After the war, he returned to school, receiving his Bachelor of Arts degree (BA) from the University of Toronto in 1919.[12] He was able to complete his degree after one more term, under a ruling in force at the time, since he had served in the military during the war. He and his brother Duke then spent a year working in Hamilton, Ontario, and in Chicago, in the meat-packing industry at Armour and Company (whose president at the time, Frank Edson White, was his uncle through marriage to Lillian Sophia Pearson White[13]),[14] which he did not enjoy.
Upon receiving a scholarship from the Massey Foundation, he studied for two years at St John's College at the University of Oxford, where he received a BA degree with Second-Class honours in modern history in 1923, and the M.A. in 1925.[15] After Oxford, he returned to Canada and taught history at the University of Toronto.

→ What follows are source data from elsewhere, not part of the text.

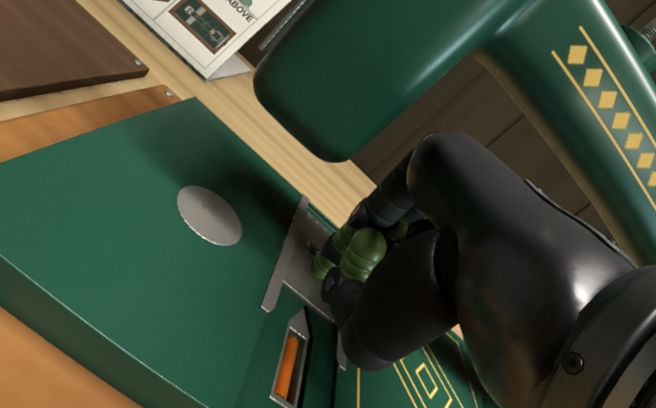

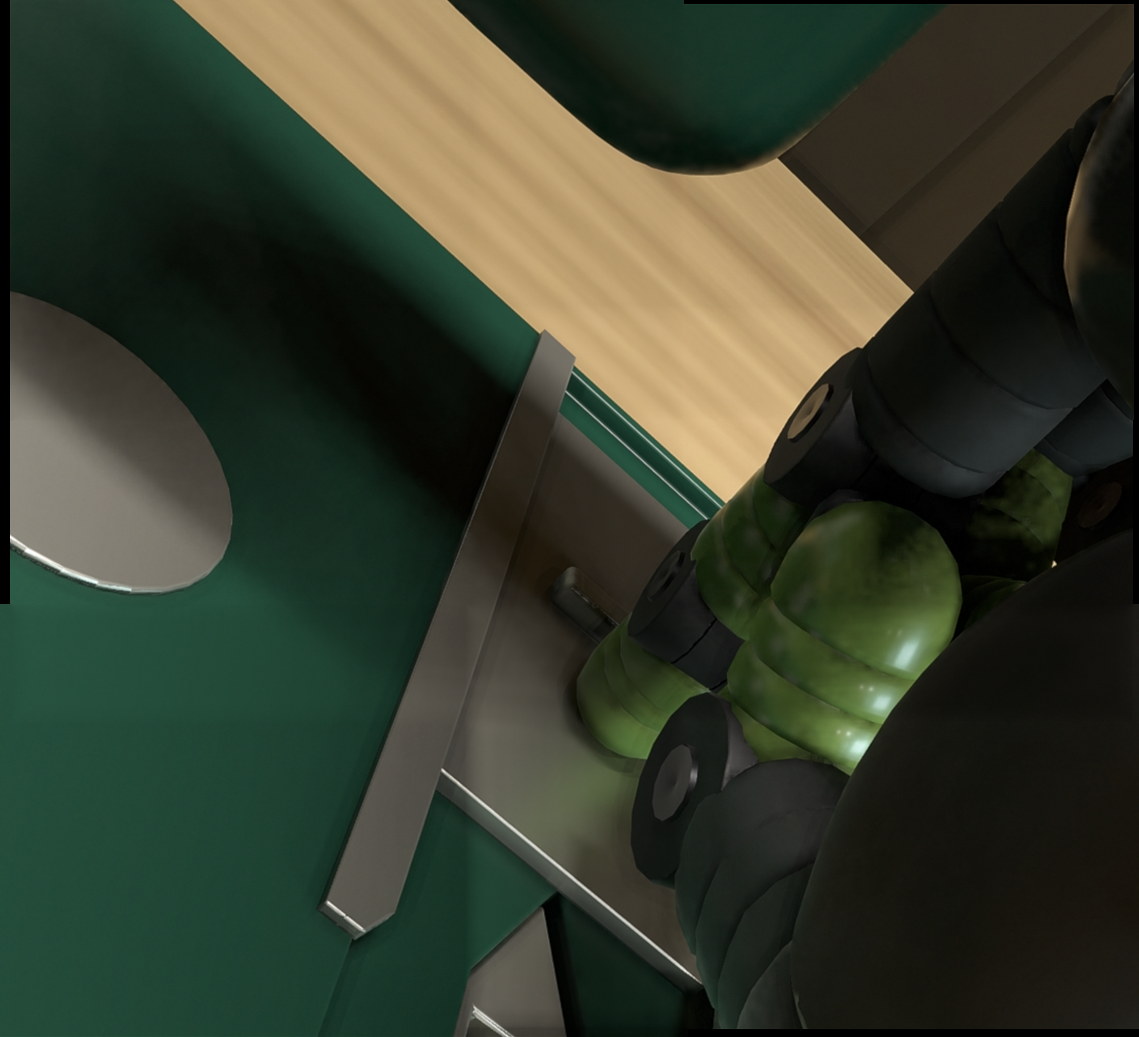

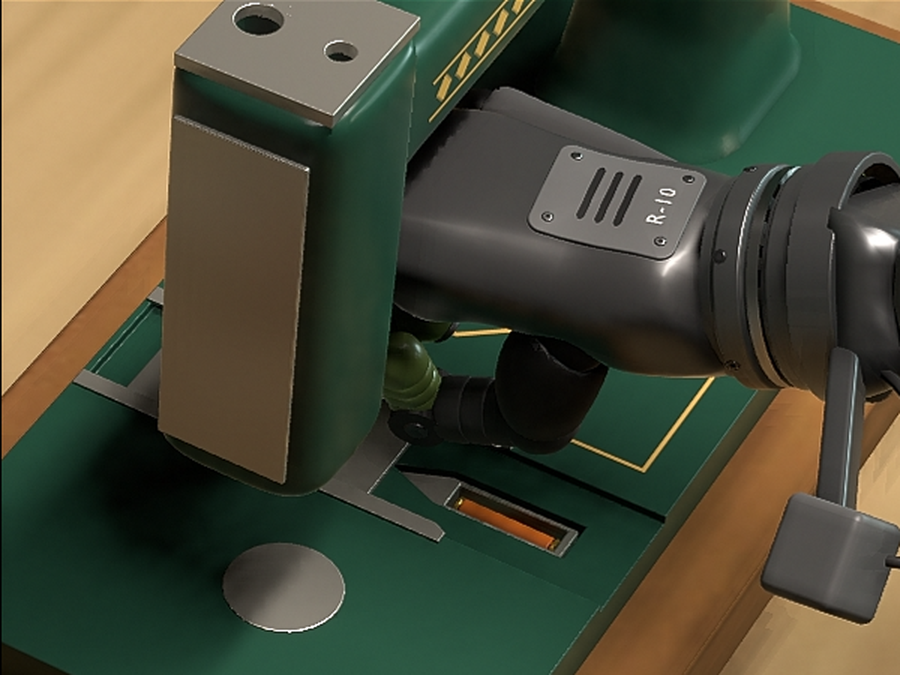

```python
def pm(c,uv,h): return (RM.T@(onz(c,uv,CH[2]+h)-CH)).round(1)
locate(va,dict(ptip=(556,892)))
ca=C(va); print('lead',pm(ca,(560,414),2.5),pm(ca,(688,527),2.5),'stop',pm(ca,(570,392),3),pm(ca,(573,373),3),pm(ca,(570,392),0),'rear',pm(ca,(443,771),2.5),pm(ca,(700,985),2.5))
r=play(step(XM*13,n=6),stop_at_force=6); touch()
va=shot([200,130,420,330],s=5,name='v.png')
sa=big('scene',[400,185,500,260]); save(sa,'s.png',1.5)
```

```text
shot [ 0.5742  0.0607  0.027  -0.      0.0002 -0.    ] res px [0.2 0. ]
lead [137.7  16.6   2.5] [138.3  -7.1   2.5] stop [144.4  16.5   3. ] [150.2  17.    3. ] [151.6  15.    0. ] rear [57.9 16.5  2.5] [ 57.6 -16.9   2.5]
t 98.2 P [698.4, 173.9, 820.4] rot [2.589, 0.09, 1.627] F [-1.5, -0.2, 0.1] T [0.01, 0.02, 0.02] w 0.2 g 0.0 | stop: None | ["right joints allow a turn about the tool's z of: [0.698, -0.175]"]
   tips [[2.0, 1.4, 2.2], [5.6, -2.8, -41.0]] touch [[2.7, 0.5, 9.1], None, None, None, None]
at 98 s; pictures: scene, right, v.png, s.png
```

In 1925, he married Maryon Moody, from Winnipeg, who had been one of his students at the University of Toronto. Together, they had one son, Geoffrey, and one daughter, Patricia. Maryon was confident and outspoken and she supported her husband in all his political endeavours.[16]
In 1927, after scoring top marks on the Canadian foreign service entry exam, he then embarked on a career in the Department of External Affairs. Prime Minister R. B. Bennett was a noted talent spotter. He took note of, and encouraged, the young Pearson in the early 1930s, and appointed Pearson to significant roles on two major government inquiries: the 1931 Royal Commission on Grain Futures, and the 1934 Royal Commission on Price Spreads. Bennett saw that Pearson was recognized with an OBE after he shone in that work, arranged a bonus of, and invited him to a London conference. Pearson was assigned to the High Commission of Canada in the United Kingdom in 1935.

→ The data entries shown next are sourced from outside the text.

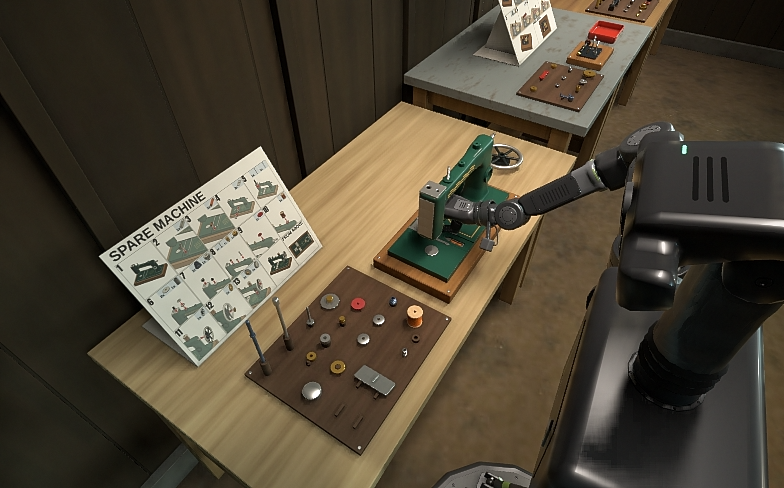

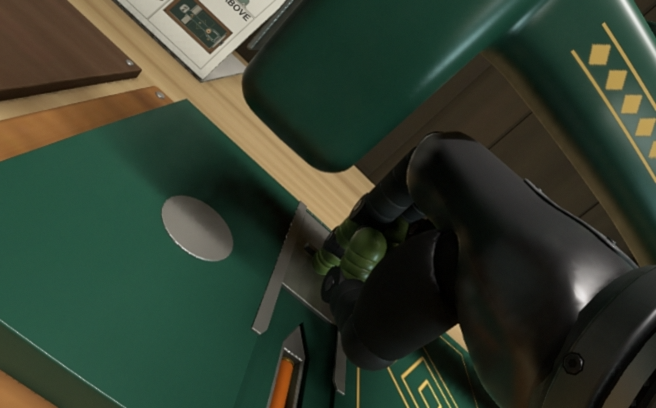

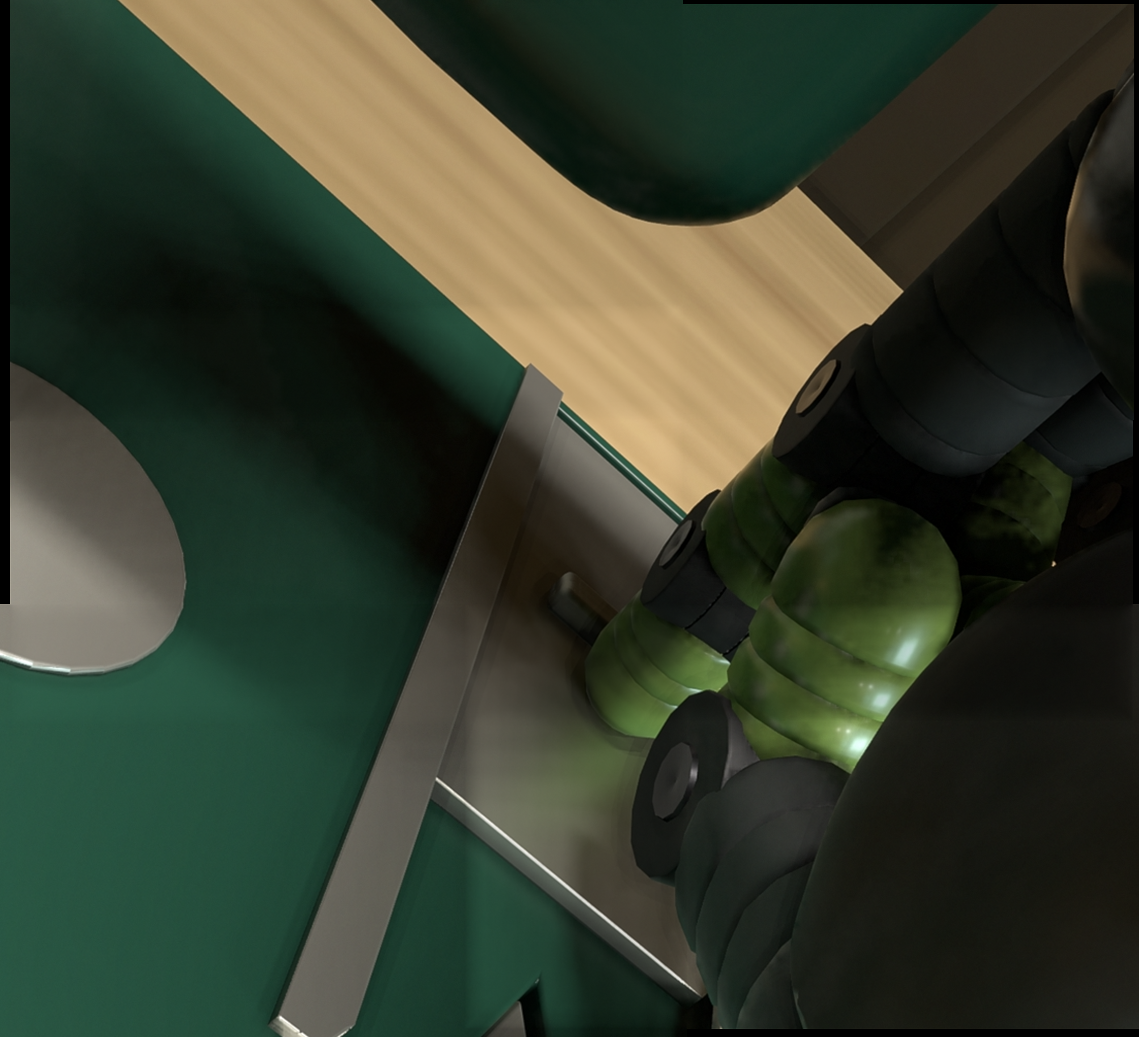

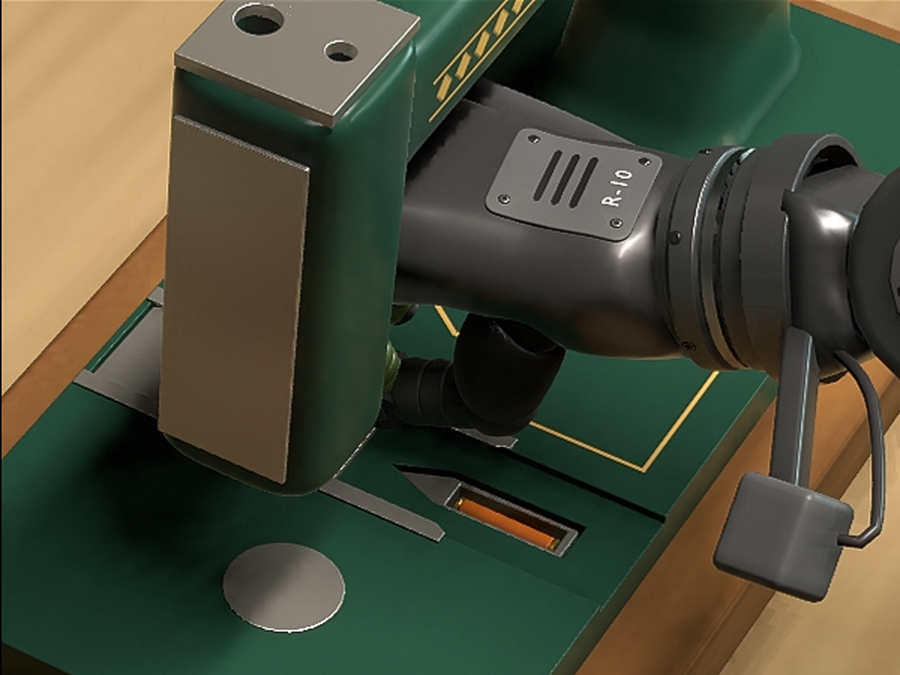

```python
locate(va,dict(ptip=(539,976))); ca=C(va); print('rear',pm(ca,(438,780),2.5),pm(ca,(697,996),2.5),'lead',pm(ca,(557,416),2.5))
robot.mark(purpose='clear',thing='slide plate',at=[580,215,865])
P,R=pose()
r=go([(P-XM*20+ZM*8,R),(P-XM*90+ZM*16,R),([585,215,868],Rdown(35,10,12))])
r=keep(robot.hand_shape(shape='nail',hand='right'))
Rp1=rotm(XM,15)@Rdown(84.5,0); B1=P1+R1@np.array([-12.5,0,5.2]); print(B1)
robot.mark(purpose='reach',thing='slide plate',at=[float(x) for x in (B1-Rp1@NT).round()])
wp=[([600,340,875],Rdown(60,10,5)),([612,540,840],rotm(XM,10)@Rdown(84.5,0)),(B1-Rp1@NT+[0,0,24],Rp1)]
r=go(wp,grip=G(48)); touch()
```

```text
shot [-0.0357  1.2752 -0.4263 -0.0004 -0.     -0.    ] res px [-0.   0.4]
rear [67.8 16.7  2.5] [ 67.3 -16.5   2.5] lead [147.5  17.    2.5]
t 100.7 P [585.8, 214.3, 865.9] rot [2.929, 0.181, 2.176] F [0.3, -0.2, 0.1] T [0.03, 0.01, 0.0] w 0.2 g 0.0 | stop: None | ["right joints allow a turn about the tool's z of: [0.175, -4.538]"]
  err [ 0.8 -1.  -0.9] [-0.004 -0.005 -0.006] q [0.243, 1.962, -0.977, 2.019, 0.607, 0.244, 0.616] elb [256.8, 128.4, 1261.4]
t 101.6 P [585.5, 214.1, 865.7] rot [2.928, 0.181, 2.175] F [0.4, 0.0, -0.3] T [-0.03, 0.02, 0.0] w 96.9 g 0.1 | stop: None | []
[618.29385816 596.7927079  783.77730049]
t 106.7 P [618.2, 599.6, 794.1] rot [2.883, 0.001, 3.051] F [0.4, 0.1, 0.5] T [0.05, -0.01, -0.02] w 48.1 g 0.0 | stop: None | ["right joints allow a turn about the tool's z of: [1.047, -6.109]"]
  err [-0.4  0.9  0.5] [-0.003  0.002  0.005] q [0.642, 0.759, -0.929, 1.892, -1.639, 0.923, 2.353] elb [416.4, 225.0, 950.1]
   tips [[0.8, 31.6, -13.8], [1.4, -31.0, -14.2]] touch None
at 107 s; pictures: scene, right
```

Pearson continued to serve at Canada House during World War II from 1939 through 1942 as the second-in-command, where he coordinated military supply and refugee problems, serving under High Commissioner Vincent Massey.
Pearson returned to Ottawa for a few months, where he was an assistant under secretary from 1941 through 1942.[17] In June 1942 he was posted to the Canadian Embassy in Washington, D.C., as a ministerial counsellor. He served as second-in-command for nearly two years. Promoted minister plenipotentiary in 1944, he became the second Canadian Ambassador to the United States on 1 January 1945. He remained in this position through September 1946.

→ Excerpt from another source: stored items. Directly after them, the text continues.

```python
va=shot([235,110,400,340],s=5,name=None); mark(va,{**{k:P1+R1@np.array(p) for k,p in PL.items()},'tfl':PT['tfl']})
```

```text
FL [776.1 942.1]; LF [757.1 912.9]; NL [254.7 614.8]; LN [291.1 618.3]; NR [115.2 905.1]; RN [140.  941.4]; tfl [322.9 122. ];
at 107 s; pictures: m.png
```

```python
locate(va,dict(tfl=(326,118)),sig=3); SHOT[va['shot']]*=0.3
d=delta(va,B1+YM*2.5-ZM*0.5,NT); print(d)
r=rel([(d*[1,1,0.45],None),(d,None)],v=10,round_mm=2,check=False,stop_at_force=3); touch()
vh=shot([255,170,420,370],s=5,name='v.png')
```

Pearson had an important part in founding both the United Nations and the North Atlantic Treaty Organization (NATO).[18]
Pearson nearly became the first Secretary-General of the United Nations in 1946, but he was vetoed by the Soviet Union. He was also the leading candidate for Secretary-General in the 1953 selection, when the British conducted a vigorous campaign on his behalf. He placed first with 10 out of 11 votes in the Security Council, but the lone negative vote was another Soviet veto.[19] [20] The Security Council instead settled on Dag Hammarskjöld of Sweden; all UN Secretaries-General would come from neutral countries for the rest of the Cold War.
The Canadian Prime Minister, Mackenzie King, tried to recruit Pearson into his government as the war wound down. Pearson felt honoured by King's approach, but he resisted at the time, due to his personal dislike of King's poor personal style and political methods.[21] Pearson did not make the move into politics until a few years later, after King had announced his retirement as the Prime Minister of Canada.
In 1948, before his retirement, Prime Minister King appointed Pearson Secretary of State for External Affairs in the Liberal government. Shortly afterward, Pearson won a seat in the House of Commons, for the federal riding of Algoma East in Northern Ontario.[22] Pearson then served as Secretary of State for External Affairs for Prime Minister Louis St. Laurent, until the defeat of the St. Laurent government in 1957.[23]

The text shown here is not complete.